All of your batter ingredients go into a blender and you blend them together for about 30 seconds. Then you put the batter in the fridge for an hour to let all of the air bubbles settle. The batter lasts for up to 48 hours in the fridge so you can do this the night before. When you’re ready to cook you add a little butter to a non-stick pan and you ladle 1/4 cup of batter into the middle of the pan, swirling it around to the edges of the pan to make a thin circle. After 30 seconds on the heat the crepe is ready to flip, another 30 seconds and you’ve got a crepe.

crepes filled nutella, strawberries and bananas

To fill the crepes you fold them in half to make a half circle and then use a knife to spread a thin layer of Nutella® Hazelnut Spread over it. A little goes a long way! Then you add your fruit to one half of the folded crepe and fold it again making a triangle. What you end up with is a light, sweet breakfast that the whole family will love.

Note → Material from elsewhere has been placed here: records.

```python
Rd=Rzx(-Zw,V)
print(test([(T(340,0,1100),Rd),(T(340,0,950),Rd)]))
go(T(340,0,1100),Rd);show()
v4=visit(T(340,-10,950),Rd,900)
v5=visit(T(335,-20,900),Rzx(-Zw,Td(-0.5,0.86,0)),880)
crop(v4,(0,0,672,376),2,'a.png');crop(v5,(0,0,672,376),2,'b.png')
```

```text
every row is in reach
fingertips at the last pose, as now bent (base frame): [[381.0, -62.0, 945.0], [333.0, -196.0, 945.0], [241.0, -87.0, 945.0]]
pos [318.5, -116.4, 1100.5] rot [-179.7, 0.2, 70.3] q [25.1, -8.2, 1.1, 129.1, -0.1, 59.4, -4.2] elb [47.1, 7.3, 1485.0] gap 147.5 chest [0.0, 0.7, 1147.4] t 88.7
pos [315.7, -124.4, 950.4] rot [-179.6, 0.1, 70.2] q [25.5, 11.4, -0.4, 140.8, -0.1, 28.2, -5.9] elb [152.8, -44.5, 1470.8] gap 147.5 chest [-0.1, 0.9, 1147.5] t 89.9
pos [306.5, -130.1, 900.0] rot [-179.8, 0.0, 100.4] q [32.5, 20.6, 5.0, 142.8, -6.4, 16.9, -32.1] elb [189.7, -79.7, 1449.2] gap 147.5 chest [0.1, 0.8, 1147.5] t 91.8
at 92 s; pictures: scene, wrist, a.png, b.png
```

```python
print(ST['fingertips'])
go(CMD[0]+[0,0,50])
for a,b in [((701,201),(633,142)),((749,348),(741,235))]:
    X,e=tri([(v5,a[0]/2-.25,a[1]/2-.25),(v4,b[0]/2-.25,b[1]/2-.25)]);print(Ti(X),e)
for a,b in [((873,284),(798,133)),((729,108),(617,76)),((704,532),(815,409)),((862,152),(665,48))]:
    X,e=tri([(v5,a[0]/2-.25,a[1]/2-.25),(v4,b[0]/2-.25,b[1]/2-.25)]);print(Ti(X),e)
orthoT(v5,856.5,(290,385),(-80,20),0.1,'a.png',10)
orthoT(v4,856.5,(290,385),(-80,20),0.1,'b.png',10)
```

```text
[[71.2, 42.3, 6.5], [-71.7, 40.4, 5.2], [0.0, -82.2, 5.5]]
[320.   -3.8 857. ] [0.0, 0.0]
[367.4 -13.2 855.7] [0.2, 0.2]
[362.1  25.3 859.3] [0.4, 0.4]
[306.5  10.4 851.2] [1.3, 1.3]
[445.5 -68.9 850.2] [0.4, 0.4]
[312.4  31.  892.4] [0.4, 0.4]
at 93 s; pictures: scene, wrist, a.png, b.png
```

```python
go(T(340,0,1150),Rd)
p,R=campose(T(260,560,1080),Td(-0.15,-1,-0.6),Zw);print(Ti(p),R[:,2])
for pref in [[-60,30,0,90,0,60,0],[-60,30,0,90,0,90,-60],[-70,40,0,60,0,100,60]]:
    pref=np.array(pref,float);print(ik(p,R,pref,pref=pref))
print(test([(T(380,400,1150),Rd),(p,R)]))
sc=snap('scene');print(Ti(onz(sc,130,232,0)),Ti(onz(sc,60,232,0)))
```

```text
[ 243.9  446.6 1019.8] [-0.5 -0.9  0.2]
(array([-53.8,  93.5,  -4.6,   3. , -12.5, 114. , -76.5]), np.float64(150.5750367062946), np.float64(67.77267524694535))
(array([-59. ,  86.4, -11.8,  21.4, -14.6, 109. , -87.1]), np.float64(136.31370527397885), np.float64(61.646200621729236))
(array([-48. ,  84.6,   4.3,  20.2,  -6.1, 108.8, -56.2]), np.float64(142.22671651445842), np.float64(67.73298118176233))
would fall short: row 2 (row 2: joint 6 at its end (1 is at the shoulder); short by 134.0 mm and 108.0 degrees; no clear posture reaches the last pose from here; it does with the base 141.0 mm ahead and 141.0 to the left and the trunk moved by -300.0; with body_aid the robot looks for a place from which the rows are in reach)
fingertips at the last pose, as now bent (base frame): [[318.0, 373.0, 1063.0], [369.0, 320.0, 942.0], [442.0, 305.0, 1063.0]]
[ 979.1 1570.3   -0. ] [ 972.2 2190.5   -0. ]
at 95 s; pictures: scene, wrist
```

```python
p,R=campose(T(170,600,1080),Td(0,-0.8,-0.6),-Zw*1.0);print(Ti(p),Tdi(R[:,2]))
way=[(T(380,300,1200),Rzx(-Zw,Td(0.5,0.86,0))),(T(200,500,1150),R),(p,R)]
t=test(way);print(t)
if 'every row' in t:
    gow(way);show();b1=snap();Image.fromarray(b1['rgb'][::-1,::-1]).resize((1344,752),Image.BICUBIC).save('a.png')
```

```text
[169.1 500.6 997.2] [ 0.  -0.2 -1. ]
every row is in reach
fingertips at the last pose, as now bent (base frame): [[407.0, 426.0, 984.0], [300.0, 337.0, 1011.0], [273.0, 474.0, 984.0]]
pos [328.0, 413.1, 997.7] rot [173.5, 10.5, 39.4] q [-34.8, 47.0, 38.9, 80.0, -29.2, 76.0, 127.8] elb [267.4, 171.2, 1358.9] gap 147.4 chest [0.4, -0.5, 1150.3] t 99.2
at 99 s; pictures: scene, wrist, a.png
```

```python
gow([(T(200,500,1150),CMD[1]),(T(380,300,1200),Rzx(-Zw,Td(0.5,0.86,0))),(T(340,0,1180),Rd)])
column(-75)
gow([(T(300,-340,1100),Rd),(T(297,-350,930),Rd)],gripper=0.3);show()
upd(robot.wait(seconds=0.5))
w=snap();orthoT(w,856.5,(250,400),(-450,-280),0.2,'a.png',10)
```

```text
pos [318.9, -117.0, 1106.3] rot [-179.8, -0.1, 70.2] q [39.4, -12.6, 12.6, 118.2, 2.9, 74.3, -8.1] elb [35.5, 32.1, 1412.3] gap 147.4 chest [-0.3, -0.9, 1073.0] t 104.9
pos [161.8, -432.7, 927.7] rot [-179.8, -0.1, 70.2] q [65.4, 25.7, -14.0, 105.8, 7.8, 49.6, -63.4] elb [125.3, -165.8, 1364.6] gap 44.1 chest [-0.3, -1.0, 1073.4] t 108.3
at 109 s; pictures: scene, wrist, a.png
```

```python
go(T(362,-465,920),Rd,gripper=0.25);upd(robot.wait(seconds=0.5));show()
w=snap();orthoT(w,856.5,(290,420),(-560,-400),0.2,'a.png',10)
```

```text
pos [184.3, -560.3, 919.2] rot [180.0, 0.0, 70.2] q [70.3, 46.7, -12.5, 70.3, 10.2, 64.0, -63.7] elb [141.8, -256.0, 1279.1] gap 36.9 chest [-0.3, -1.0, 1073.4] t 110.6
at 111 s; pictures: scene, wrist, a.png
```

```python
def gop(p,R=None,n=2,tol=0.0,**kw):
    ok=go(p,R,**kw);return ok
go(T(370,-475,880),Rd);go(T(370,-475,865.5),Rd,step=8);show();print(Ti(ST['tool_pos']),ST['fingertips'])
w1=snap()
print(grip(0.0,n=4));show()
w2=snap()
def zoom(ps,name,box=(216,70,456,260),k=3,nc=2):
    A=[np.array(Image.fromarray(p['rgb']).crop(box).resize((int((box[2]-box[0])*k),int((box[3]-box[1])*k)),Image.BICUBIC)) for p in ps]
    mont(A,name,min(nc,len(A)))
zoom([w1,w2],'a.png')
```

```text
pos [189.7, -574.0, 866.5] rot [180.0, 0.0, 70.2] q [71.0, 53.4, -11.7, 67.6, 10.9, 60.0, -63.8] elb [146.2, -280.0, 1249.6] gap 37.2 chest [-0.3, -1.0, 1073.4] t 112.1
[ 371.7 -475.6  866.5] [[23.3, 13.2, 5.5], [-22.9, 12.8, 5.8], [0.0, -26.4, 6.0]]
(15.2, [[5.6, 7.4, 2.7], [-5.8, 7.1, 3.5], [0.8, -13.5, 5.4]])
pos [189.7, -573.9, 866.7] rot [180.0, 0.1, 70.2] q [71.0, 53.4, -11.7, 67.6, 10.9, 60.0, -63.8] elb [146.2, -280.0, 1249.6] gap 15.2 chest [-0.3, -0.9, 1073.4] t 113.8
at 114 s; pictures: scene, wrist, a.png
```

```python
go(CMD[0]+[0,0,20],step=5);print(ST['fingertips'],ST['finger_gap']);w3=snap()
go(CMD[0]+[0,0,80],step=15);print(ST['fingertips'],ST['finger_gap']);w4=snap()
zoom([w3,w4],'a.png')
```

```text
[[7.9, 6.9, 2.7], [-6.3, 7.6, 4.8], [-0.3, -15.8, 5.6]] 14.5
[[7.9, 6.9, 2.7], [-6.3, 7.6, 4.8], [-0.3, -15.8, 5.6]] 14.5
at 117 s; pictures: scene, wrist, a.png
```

nutella crepes with strawberries and bananas

Tips for making Homemade Crepes:

  • Even though you’re using a non-stick pan you’ll still want to butter then pan in between each crepe. Just run a stick of butter over the pan to lightly butter it and then pour in your crepe batter. This will give you that distinctive speckled brown appearance.
  • You can make crepes ahead of time. Let them cool completely and then fold them up into triangles and store them in an airtight container, in, the fridge, for up to 2 days. Just take them out, heat them in the microwave for 30 seconds and you’ve got breakfast!
Servings: 16 crepes
Prep Time: 1 hr 5 mins
Cook Time: 30 mins
Total Time: 1 hr 35 mins

Homemade Crepes with Nutella® Hazelnut Spread

These Homemade Crepes with Nutella® Hazelnut Spread are an easy breakfast recipe made with light, thin crepes filled with fresh fruit and creamy Nutella® Hazelnut Spread.
crepes stacked on a plate with nutella
Print Recipe
5 from 1 vote

Ingredients

Crepes

  • 1 cup Flour
  • 2 tablespoons Sugar
  • 2 Eggs
  • 3/4 cup Milk
  • 1/2 cup Water
  • 1 teaspoon Vanilla Extract
  • 3 tablespoons Butter, ,melted
  • Butter for pan

Filling

  • 1 1/2 cup Nutella® Hazelnut Spread
  • 8-10 Strawberries
  • 2-3 Bananas

Instructions

Crepes

  • Combine all ingredients (except butter for the pan) in a blender. Blend for 30 seconds or until ingredients are thoroughly mixed. 
  • Place batter in the refrigerator and let sit for 1 hour. 
  • When the batter is ready heat a small non-stick pan over medium high heat. 
  • Lightly butter the pan then lift it off of the heat and pour 1/4 cup of the crepe batter into the pan swirling it around so the batter runs to the edges of the pan making a thin circular crepe. Place the pan back on the heat and cook for 30 seconds (or until bottom begins to brown) then flip and cook for 30 seconds on the other side. 
  • Turn the finished crepes out on to a parchment paper lined countertop to cool. 
  • Repeat the process until all of the crepe batter has been used. 
  • Once the crepes are made you can begin filling. Fold each crepe in half making a half circle. Then spread 1-2 tablespoons of Nutella® Hazelnut Spread on each crepe.
  • Cover 1/2 of the folded crepe with sliced strawberries and bananas and then fold one side up and over to make a triangle filled with Nutella® Hazelnut Spread and fruit. 
  • Enjoy!

Nutrition

Calories: 234kcal, Carbohydrates: 29g, Protein: 3g, Fat: 11g, Saturated Fat: 9g, Cholesterol: 26mg, Sodium: 44mg, Potassium: 207mg, Fiber: 2g, Sugar: 19g, Vitamin A: 115IU, Vitamin C: 4.8mg, Calcium: 50mg, Iron: 1.7mg
Nutrition Disclaimer: We are not certified nutritionists. Nutrition facts are an estimate and are provided as a courtesy. They are generated by an online API which recognizes ingredient names and amounts and makes calculations based on the serving size. Results may vary.